Jeder, der mit Kindern zu tun hat, weiß: Sie können einem Löcher in den Bauch fragen. Warum ist dies so? Warum ist das so? Kinder fragen ehrlich, ohne Hintergedanken und oft geleitet von Emotionen. Das vorherrschende Gefühl in den vergangenen Tagen, seit Beginn des Kriegs gegen die Ukraine, war: Angst. Kein Wunder, dass der Kinderkanal KiKa, und hier vor allem die Nachrichtensendung „logo!“, mit Fragen zu diesem Thema zugeschüttet wurden. Über 3000 seien eingegangen. Das „logo!“-Team hat die Fragen gesammelt, sortiert – und weitergereicht: an Olaf Scholz. Gestern Abend erklärte der Kanzler den Kindern den Krieg.
Die Frage von Livia und Raffael war dabei wohl diejenige, die die meisten der jungen Zuschauer beschäftigen dürfte: „Kann es durch den Krieg in der Ukraine auch zu einem Krieg in Deutschland oder auf der ganzen Welt kommen?“ Scholz, der darauf verzichtete, sich bei der zehnjährigen Moderatorin des Interviews, Polina, anzubiedern und ihr mit einer angemessenen Form von Augenhöhe begegnete, antwortete zunächst in typischer Scholz-Manier: „Wir tun alles dafür, dass das nicht passiert.“ Und er sei „auch sicher, dass man sich davor nicht fürchten muss“. Kurz ins Stocken geriet der Kanzler dann, als die Frage kam, ob sich Deutschland denn vorbereite auf den Fall der Fälle. „Wir sind vorbereitet zu helfen“, meinte er ausweichend. Und ja, man sei auch „stark, sich selber verteidigen zu können“. Scholz dürfte ganz froh gewesen, dass zu diesem Komplex keine (erwachsene) Nachfrage kam.

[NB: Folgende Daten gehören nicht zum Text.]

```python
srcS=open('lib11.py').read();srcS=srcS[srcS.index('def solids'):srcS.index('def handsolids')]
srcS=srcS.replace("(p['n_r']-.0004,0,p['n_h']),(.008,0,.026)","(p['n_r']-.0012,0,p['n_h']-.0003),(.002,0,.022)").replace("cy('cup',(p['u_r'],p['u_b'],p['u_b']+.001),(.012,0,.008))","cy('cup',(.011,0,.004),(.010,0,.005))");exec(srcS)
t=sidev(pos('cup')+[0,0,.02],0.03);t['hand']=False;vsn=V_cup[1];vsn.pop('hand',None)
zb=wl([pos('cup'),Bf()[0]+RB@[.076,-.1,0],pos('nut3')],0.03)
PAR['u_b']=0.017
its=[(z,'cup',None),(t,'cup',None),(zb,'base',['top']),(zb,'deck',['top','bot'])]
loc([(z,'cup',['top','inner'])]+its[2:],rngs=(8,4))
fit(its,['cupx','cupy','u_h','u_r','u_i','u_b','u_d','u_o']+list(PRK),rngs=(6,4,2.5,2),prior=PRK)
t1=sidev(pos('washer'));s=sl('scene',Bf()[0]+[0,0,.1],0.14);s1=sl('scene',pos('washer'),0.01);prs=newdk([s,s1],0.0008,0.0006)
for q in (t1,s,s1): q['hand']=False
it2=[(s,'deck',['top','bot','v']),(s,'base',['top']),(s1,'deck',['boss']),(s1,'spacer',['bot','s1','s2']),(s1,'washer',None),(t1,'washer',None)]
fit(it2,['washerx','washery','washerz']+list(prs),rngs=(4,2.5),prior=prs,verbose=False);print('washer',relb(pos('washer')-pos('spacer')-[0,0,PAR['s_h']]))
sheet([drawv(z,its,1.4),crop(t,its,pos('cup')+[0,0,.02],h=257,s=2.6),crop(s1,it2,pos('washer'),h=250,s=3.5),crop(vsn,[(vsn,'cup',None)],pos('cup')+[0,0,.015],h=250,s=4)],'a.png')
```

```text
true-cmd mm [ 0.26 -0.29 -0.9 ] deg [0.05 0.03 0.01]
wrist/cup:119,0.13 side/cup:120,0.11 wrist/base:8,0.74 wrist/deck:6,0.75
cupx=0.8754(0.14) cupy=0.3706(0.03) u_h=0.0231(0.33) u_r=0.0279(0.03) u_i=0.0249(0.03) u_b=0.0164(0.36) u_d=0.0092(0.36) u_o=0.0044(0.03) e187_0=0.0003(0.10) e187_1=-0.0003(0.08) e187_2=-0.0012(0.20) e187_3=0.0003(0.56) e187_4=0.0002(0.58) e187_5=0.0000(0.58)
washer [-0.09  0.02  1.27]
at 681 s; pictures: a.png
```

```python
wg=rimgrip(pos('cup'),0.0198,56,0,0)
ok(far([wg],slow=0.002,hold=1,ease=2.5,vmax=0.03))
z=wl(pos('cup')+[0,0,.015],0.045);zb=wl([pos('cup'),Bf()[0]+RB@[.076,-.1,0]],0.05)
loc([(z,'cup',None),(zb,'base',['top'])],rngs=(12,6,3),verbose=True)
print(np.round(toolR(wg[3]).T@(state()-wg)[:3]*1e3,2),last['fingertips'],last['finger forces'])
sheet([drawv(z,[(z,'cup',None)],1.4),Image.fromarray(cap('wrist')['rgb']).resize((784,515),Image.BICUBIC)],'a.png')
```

Die KiKa-Zuschauer („logo!“ richtet sich an Kinder zwischen sechs und zwölf Jahren, die Fragen wurden vorab von der Kinderreporterin Polina und der Redaktion gemeinsam ausgewählt) wollten auch wissen, wie sie selbst ganz konkret den Menschen in der Ukraine helfen könnten. Scholz appellierte an die Hilfsbereitschaft der Familien in Deutschland. Sie könnten zum einen Geld spenden („das machen vielleicht besser die Eltern“) und ein „offenes Herz“ haben. Wenn etwa geflüchtete Kinder in den Kindergarten oder die Schule kämen, wäre es nett, wenn man sie unterstütze, zurechtzukommen.
Um etwas Schwere, Angst und Spannung herauszunehmen, wurden im Lauf der gut zehnminütigen Sendung auch Fragen gestellt, die eher unterhaltsamen Charakter hatten. „Was ist Ihr Lieblingseis?“ – „Eine Waffel mit Schoko und Zitrone.“ Oder „Wie viele Krawatten haben Sie?“ – „Ich habe sie nie gezählt, aber vielleicht so 40?“ Und dann wollte Felix noch wissen, wieso Olaf Scholz bei seinen Reden immer so „gefühllos“ rede. Die Frage sei nicht böse gemeint, schob der Bub noch hinterher – da konnte sich selbst der Bundeskanzler eine kleine Regung und ein Lächeln nicht verkneifen. „Das ist sehr nett, dass er die Klammer noch dazu geschrieben hat“, schmunzelte der 63-jährige Norddeutsche. Und erklärte dann: „Ich finde, dass ich sehr gefühlvoll spreche. Jedenfalls ist mein Herz immer dabei.“
Herz hat er an diesem Abend tatsächlich bewiesen, als er sich den Sorgen der Kinder gewidmet hat. Klar, man kann den Auftritt als billigen Populismus abtun. Oder als das nehmen, was es auch sein könnte: ein Zeichen des Respekts für die in der Gesellschaft, die oft – und gerade von der Politik – nicht gehört werden: die Kinder.